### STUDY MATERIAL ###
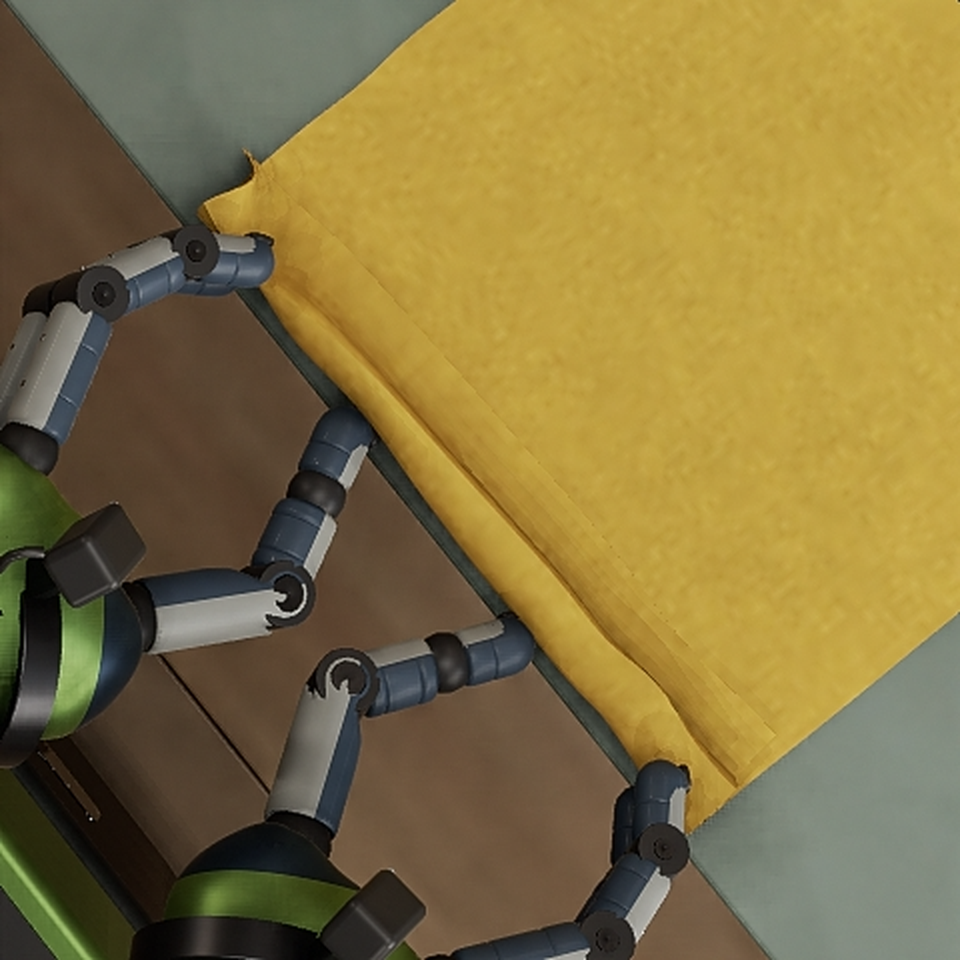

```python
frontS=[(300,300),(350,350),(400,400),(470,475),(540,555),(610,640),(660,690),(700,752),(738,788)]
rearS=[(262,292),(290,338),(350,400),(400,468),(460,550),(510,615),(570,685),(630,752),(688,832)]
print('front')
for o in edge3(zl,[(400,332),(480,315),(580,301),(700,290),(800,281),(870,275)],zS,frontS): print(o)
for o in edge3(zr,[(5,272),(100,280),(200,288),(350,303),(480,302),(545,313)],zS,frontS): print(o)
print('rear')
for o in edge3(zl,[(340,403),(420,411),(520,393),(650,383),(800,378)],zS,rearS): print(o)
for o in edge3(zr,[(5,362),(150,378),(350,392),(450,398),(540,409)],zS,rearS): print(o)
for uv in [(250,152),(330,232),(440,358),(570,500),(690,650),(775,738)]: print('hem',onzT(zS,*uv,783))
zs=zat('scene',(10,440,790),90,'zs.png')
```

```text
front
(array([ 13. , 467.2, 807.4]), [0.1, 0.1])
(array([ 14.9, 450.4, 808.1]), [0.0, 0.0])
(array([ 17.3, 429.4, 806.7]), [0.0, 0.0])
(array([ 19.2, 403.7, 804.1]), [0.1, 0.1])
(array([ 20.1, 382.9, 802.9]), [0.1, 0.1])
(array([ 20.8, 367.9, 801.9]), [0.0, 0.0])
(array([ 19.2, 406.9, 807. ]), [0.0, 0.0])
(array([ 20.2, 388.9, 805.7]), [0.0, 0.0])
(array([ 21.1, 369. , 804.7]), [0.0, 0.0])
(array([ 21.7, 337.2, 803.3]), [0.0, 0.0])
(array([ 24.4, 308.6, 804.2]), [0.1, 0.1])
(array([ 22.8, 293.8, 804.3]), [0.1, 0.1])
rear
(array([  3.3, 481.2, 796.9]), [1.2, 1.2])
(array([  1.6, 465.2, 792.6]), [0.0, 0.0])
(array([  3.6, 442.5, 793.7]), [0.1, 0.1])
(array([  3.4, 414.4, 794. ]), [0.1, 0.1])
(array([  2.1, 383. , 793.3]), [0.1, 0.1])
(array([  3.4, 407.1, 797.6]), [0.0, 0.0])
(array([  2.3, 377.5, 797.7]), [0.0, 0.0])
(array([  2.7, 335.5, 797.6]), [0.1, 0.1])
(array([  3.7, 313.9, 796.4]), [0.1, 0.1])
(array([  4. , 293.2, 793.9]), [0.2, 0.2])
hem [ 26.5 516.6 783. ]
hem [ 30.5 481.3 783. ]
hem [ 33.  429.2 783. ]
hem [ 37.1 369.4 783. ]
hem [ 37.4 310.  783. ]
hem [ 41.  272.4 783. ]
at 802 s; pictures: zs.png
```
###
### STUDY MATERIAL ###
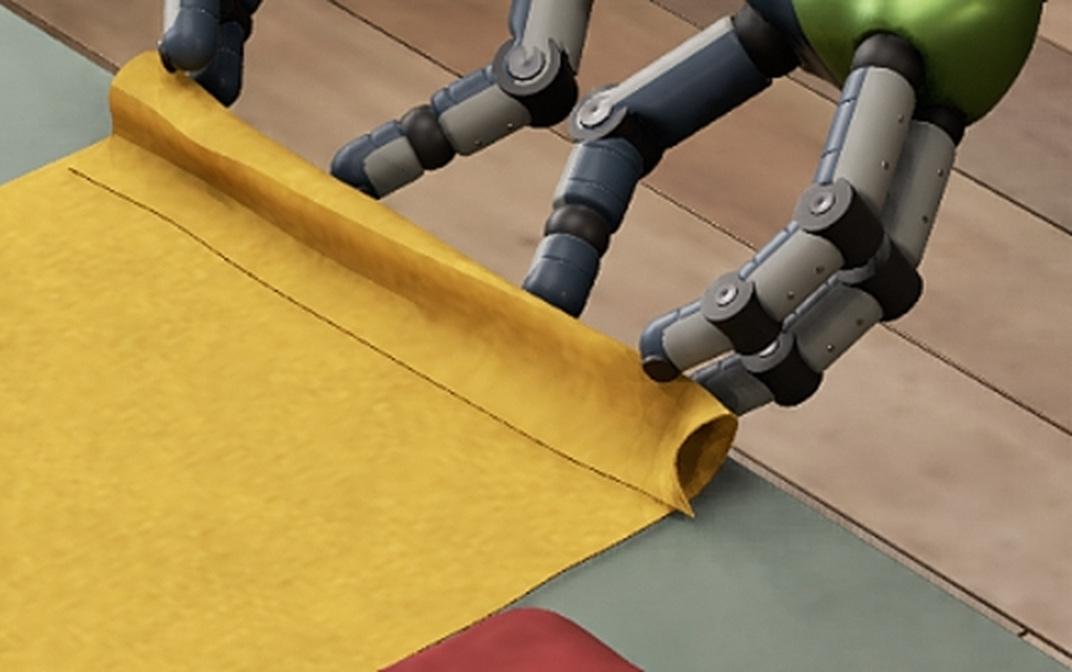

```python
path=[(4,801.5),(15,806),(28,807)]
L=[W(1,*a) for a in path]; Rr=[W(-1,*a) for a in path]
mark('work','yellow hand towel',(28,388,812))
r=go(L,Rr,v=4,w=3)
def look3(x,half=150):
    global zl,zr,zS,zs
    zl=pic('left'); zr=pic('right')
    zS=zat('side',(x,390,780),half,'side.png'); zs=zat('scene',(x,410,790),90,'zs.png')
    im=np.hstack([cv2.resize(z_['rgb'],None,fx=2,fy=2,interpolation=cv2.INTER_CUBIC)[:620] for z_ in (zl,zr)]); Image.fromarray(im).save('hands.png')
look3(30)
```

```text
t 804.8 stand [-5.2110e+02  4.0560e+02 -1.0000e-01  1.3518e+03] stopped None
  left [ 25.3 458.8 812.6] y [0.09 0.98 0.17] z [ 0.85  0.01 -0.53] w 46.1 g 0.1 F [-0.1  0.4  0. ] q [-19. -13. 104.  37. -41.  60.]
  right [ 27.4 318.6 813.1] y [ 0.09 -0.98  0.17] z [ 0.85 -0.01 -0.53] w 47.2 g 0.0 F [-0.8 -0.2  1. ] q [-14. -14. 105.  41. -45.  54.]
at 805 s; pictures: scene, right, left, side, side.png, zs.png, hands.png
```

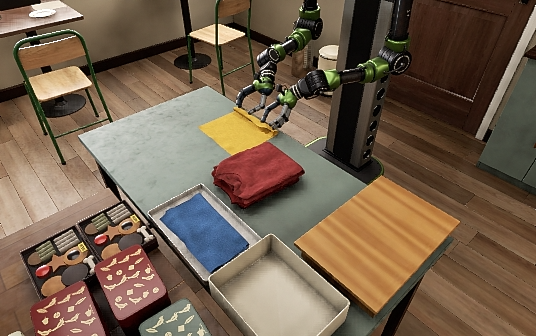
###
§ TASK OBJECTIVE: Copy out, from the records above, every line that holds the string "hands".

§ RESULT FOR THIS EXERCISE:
    im=np.hstack([cv2.resize(z_['rgb'],None,fx=2,fy=2,interpolation=cv2.INTER_CUBIC)[:620] for z_ in (zl,zr)]); Image.fromarray(im).save('hands.png')
at 805 s; pictures: scene, right, left, side, side.png, zs.png, hands.png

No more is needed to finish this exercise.